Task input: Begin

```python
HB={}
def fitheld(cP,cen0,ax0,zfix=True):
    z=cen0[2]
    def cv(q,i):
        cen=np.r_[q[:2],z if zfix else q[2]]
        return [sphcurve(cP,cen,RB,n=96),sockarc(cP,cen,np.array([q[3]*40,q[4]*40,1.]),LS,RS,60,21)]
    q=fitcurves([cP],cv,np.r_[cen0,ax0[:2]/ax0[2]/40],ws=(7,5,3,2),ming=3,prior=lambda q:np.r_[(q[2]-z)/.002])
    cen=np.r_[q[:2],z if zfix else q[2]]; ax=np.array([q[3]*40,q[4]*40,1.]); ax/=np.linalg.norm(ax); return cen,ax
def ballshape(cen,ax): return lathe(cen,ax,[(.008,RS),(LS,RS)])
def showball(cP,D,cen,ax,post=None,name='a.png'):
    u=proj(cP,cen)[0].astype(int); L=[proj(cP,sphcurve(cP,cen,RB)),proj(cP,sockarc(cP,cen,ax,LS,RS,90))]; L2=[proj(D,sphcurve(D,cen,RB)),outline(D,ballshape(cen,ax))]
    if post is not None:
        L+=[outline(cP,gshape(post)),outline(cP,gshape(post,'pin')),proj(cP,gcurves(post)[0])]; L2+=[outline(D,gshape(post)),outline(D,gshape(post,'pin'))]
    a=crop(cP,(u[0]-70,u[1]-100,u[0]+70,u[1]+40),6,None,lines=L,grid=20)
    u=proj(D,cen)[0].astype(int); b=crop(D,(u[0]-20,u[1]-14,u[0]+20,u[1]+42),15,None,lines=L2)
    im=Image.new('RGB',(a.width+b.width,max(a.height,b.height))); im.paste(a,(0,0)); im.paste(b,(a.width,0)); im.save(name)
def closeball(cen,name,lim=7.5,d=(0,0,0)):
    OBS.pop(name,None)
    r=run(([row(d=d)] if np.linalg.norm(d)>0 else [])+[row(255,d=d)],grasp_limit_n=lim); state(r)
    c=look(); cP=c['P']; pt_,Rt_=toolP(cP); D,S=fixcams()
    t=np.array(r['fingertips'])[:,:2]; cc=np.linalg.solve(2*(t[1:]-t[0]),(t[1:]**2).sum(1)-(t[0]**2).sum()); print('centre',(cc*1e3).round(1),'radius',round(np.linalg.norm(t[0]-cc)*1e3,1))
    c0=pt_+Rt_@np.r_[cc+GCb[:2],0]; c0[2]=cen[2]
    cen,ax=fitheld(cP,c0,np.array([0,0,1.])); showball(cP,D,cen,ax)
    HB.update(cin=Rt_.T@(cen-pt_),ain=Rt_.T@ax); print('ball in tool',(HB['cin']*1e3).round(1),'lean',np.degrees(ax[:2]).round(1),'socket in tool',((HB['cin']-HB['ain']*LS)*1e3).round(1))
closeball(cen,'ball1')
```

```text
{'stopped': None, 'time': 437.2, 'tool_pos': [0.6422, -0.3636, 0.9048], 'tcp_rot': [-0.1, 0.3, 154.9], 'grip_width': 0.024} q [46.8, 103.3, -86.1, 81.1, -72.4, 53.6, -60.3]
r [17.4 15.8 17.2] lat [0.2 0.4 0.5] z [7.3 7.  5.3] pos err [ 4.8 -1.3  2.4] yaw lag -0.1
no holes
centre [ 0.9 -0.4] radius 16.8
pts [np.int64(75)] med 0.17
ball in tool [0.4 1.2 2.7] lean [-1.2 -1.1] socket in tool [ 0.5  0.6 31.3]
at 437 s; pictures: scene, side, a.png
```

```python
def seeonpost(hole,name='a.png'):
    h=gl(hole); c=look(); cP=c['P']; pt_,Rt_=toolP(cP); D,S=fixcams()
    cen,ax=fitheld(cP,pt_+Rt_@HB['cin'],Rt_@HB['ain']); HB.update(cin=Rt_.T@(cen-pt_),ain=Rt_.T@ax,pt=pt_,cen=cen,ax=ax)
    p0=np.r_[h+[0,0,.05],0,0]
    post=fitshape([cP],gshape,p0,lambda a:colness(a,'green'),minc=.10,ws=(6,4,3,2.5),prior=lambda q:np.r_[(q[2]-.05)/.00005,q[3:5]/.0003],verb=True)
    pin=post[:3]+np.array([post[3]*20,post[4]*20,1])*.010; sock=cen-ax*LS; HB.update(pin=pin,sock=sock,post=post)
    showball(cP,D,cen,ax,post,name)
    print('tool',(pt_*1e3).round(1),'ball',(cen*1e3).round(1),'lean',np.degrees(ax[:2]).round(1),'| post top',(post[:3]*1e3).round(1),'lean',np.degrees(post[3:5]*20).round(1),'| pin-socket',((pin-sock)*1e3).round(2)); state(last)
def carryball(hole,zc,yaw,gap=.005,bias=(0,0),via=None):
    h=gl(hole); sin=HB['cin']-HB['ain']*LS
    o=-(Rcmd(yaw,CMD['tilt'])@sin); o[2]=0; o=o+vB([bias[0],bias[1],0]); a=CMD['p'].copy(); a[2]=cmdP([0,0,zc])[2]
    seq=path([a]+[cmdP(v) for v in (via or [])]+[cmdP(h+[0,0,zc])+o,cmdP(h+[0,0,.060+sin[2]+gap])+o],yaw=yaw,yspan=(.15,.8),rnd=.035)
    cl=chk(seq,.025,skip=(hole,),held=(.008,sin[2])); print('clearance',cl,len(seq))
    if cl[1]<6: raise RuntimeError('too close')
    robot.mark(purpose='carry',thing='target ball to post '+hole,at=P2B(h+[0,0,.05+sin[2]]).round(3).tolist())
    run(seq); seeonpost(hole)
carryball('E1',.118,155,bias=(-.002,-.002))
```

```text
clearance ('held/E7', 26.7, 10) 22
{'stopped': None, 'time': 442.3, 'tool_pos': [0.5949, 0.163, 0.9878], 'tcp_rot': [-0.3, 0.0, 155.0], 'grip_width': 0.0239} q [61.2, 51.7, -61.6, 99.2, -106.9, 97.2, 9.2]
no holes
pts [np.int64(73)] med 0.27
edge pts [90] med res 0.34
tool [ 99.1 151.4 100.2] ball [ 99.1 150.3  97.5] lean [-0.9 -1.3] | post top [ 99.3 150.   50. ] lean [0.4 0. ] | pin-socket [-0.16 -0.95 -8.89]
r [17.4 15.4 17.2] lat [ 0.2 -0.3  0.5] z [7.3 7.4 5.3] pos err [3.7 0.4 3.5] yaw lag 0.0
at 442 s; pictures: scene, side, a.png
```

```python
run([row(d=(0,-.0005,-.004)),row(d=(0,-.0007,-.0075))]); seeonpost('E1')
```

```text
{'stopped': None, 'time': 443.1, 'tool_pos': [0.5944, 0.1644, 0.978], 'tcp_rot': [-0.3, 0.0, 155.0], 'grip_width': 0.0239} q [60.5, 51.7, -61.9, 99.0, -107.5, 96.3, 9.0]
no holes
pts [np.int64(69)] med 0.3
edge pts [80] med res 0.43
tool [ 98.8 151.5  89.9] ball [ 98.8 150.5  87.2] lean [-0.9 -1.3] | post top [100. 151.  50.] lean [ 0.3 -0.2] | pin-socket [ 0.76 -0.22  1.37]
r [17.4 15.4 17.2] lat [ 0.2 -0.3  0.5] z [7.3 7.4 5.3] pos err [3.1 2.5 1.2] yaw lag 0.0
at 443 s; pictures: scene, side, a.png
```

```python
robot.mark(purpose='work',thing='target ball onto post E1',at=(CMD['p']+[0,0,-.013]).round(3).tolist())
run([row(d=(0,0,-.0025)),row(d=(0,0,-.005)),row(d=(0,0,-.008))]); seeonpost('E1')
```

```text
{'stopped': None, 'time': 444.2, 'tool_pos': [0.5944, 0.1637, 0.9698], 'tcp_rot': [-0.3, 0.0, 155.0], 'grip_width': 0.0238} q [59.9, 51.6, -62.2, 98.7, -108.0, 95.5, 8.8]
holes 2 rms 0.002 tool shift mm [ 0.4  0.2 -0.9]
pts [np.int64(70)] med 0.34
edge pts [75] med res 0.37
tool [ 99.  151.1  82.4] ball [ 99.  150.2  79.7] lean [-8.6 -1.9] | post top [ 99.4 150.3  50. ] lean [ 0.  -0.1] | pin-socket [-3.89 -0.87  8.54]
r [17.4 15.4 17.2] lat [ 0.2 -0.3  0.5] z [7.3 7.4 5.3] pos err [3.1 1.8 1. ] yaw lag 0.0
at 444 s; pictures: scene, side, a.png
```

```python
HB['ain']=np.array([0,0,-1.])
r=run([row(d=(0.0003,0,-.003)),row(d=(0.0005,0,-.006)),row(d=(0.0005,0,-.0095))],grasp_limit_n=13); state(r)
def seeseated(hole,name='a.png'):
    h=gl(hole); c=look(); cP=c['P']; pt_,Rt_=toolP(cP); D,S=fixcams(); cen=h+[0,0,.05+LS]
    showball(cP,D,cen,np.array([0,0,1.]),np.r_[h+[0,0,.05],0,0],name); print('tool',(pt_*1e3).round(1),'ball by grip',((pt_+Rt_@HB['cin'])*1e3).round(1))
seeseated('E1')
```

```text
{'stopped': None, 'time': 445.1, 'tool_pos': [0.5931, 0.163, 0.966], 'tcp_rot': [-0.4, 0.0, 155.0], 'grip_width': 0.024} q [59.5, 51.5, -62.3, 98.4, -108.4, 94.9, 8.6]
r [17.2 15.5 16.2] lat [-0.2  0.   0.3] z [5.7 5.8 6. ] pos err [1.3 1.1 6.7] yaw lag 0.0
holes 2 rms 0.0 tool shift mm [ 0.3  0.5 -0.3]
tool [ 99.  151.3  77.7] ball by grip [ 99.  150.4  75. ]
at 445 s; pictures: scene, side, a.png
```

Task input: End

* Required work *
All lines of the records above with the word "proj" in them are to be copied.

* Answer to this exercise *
    u=proj(cP,cen)[0].astype(int); L=[proj(cP,sphcurve(cP,cen,RB)),proj(cP,sockarc(cP,cen,ax,LS,RS,90))]; L2=[proj(D,sphcurve(D,cen,RB)),outline(D,ballshape(cen,ax))]
        L+=[outline(cP,gshape(post)),outline(cP,gshape(post,'pin')),proj(cP,gcurves(post)[0])]; L2+=[outline(D,gshape(post)),outline(D,gshape(post,'pin'))]
    u=proj(D,cen)[0].astype(int); b=crop(D,(u[0]-20,u[1]-14,u[0]+20,u[1]+42),15,None,lines=L2)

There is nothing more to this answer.